Ethereum could walk twice as fast.
According to a new proposal that drove through core developer Barnabé Monnot to reduce the final time of the network of 12 seconds to 6 seconds, which means that the number of blocks produced per minute is effectively doubled.
The idea, part of EIP-7782, could be included in the upcoming Glamsterdam upgrade that is planned for 2026. Proposals or public ideas discussed are common in the blockchain world and cannot necessarily go to tests.
If implemented, the proposal would reduce time in three important consensus steps: block proposals (3 seconds), certificates (1.5 seconds) and aggregation (1.5 seconds).

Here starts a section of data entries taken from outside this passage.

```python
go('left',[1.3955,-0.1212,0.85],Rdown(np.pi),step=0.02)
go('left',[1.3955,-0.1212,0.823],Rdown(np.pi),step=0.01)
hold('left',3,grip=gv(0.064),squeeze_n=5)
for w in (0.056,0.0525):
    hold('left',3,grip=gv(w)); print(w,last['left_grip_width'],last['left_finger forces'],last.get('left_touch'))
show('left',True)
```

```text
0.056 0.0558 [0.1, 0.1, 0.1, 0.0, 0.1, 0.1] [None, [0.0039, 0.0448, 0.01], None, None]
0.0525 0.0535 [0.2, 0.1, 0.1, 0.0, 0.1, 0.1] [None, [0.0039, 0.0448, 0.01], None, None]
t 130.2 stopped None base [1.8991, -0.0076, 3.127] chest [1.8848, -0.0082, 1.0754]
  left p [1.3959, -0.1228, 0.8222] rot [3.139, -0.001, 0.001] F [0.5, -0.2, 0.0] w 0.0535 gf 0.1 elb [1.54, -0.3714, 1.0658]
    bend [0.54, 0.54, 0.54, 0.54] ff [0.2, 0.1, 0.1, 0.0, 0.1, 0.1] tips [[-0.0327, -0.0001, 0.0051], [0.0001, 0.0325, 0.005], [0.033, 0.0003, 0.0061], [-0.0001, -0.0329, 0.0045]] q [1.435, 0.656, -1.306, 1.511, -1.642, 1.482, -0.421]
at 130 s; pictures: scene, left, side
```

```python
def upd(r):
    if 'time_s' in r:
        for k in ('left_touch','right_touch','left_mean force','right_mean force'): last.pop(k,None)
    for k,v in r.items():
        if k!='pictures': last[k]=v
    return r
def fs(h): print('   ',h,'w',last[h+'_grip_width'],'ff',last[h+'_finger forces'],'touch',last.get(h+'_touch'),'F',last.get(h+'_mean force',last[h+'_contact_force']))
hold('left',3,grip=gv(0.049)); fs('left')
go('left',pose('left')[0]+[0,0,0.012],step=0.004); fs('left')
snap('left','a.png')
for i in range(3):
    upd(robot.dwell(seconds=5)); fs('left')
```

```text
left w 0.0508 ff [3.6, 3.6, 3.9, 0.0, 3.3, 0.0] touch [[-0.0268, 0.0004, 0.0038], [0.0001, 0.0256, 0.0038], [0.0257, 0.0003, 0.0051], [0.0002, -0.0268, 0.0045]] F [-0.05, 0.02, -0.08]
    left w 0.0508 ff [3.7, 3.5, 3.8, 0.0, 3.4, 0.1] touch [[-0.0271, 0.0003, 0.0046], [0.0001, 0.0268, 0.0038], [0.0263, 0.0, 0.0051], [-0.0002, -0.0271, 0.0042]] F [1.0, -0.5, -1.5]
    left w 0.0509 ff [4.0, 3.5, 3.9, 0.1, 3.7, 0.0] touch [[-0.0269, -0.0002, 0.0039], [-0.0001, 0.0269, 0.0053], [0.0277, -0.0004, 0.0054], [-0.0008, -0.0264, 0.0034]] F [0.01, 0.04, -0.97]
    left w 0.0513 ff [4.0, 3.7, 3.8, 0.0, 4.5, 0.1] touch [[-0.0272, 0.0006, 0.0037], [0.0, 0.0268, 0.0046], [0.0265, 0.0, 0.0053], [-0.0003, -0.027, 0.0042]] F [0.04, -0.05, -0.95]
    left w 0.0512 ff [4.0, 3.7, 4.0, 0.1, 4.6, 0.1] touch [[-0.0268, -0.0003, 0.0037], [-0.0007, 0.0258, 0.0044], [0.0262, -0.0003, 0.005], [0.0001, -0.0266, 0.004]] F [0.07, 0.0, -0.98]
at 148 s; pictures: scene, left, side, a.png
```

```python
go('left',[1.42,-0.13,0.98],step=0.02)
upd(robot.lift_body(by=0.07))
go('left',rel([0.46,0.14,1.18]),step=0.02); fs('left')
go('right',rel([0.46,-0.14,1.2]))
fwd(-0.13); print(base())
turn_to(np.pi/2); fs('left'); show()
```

That would shave 6 seconds of the current cycle of 12 seconds.
Faster blocks mean faster confirmations, fresher onchain data for portfolios and apps and a more seamless experience for users. For the thriving decentralized financial (Defi) economy, it could translate into tighter arbitration windows, lower trading costs and higher liquidity -all of which improve market efficiency.
However, not everyone can benefit. Slower validators may have difficulty keeping up with tighter deadlines, the bandwidth requirements can increase and poorly tested changes can risk network instability.
The Glamsterdam Hard Fork is currently in the early planning phase, with a broader focus on gas optimizations and protocolfficiency.